- Oddamavadi Location within Sri Lanka
- Coordinates: 7°55′17″N 81°30′54″E﻿ / ﻿7.92139°N 81.51500°E
- Country: Sri Lanka
- Province: Eastern Province
- District: Batticaloa District

Government
- • Type: Koralai Pattu West Divisional Secretariat

Area
- • Land: 176 km^{2} (68 sq mi)

Population (2007)
- • Total: 20,985
- • Density: 341/km^{2} (880/sq mi)
- Time zone: UTC+5:30 (Sri Lanka Standard Time)

= Oddamavadi =

Oddamavadi or Oddamavady (ஓட்டமாவடி) (/ta/) (ඕට්ටමාවඩි) is a town in the Eastern Province of Sri Lanka.

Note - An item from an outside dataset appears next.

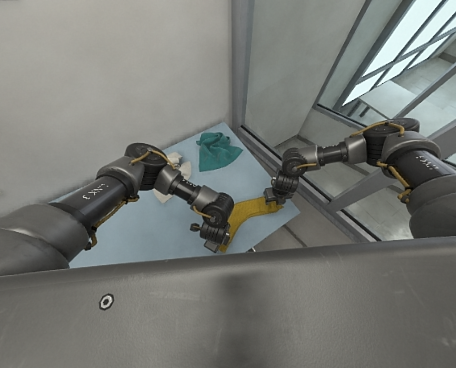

Twelve villages are located in Oddamavadi which administered under the Koralai Pattu West Divisional Secretariat

Oddamavadi is one of the highest fish producing divisions of Batticaloa. The important landmarks of the town are the 250m Oddamavadi steel bridge, Ameer Alli stadium, and the malty day boat landing site. Oddamavadi is the place where the Valaichchenai lagoon meets the sea. The Valaichchenai fisheries harbour which belongs to koralai pattu is situated in Valeichchenai division witness the big boats in action as well as boat mending and net mending activities.